De werkzaamheden van 2013 omvatten in eerste instantie noodzakelijk groot onderhoud aan de hoofdkast, de windvoorziening, de mechanieken, de windladen en het pijpwerk. Daarnaast is de windvoorziening enigszins herzien: de beide onderste balgen functioneren nu onafhankelijk ten behoeve van de ‘manualenwind’, de schokbalgjes zijn buiten gebruik gesteld en het windkanaal naar het Onderpositief uit 1988 is vanwege zijn al te royale ‘mensuur’ qua maatvoering verkleind. De in 1959 gehandhaafde metalen koppen van het groot octaaf van de Trompet 8′ zijn alsnog (in hout) vernieuwd, de Cimbel is qua samenstelling herzien (nieuw derde koor; als dubbelkoor) en er is een nieuwe Vox Humana 8′ vervaardigd, gebaseerd op de Heyneman-Vox Humana van het orgel in de Grote Kerk te Zaltbommel. Er zijn geen Vox Humana’s van Verhofstadt of zijn directe navolgers bewaard gebleven; voorbeelden van Heyneman komen het dichtst in de buurt van Verhofstadt, en bovendien is de Culemborgse hoofdwerktrompet in 1833 in belangrijke mate vernieuwd. De intonatie van het Verhofstadt-pijpwerk – de kernsteken (vermoedelijk van Witte) zijn in 1971 ‘afgeschraapt’ – is behoedzaam geretoucheerd, die van het (gehandhaafde) pijpwerk uit 1959 en 1971 herzien, na empirische vaststelling van een winddruk van 69 mm voor de manualen en 73 mm voor het pedaal.

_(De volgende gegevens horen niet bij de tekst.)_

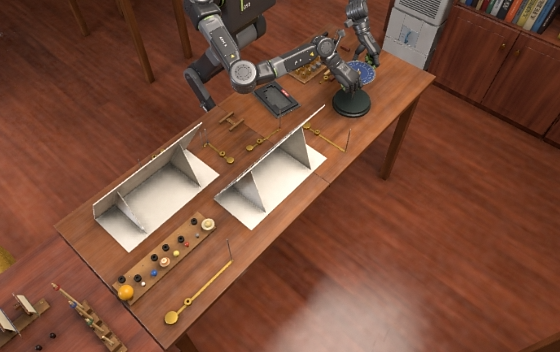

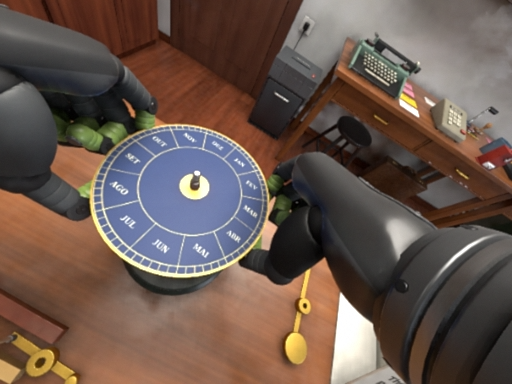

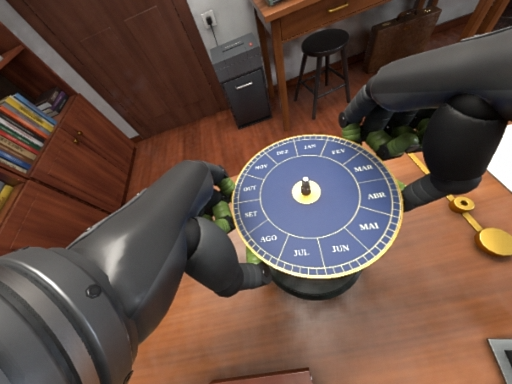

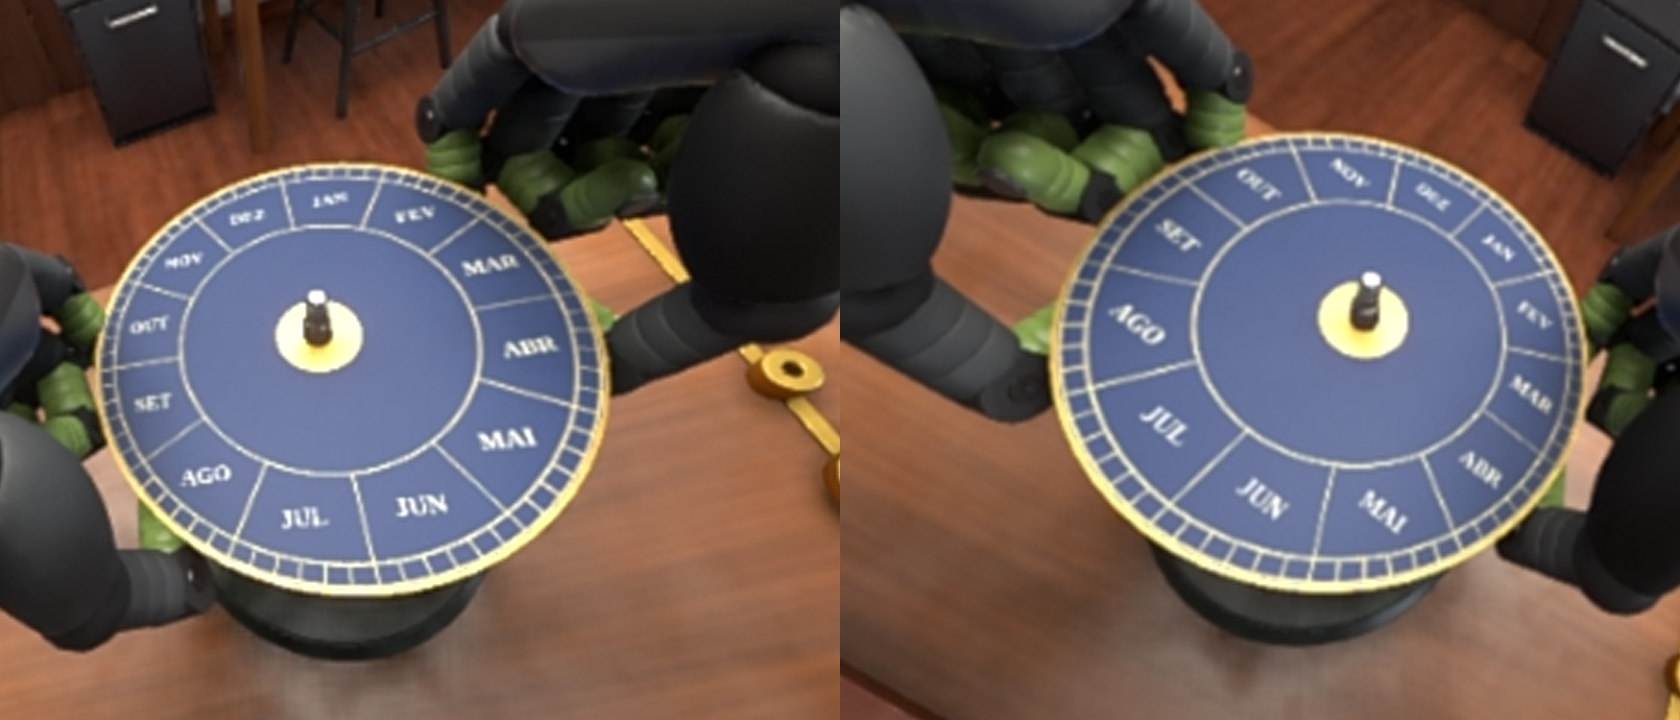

De feestelijke heringebruikname vindt plaats tijdens een concert op vrijdag 1 november. Het concert begint om 20.15 uur en wordt verzorgd door Peter van Dijk (adviseur bij de werkzaamheden) en Marijn Slappendel (cantor-organist van de kerk). Er zal muziek klinken van Boutmy, Estendorffer, J.S. Bach, Krebs en Mendelssohn.
Dispositie
Pijpwerk 1719 (manualen) en 1971 (pedaal), tenzij anders vermeld.
Hoofdwerk (II) C-c3
Bourdon 16 – C-G eiken, vervolg lood
Prestant 8 – C-c2 front, vervolg op de laden
Holpyp 8
Octaaf 4
Holfluyt 4 – C-c0 gedekt, vervolg met roeren
Quint 3
Superoctaaf 2
Nasaat 2 – C-f1 roergedekt, vervolg open
Mixtuur IV
Cimbel III – 1959/2013
Sexquialter III discant. Grotendeels 1719
Cornet IV – discant
Trompet B/D 8 – Stevels 1959, koppen 2013 (C-H)/1959; kelen, tongen, bekers 1719/1833
Onderpositief (I) C-c3
Holpyp 8 – C-G eiken, vervolg lood
Prestant 4 – C-dis in het front, vervolg op de lade
Holfluyt 4 – gedekt
Octaaf 2
Quint 1 ½ – grotendeels 1971; H, f2-F`#2 (sinds 1988) pijpen uit 1719
Mixtuur II – 1971
Sexquialter II – discant. 1971
Vox Humana B/D 8 – 2013
Pedaal C-f1
Subbas 16
Octaaf 8
Octaaf 4
Fluyt 2
Trompet 16
Trompet 8
Schalmey 4
Werktuiglijke registers
Manuaalcoppel
Pedaalcoppel – naar het Hoofdwerk
Tramblant Hoofdwerk
Tramblant Onderpositief
Stemtoonhoogte: a=415 Hz
Stemmingssysteem evenredig zwevend.
Het metalen pijpwerk uit 1719 en 2013 is van lood vervaardigd.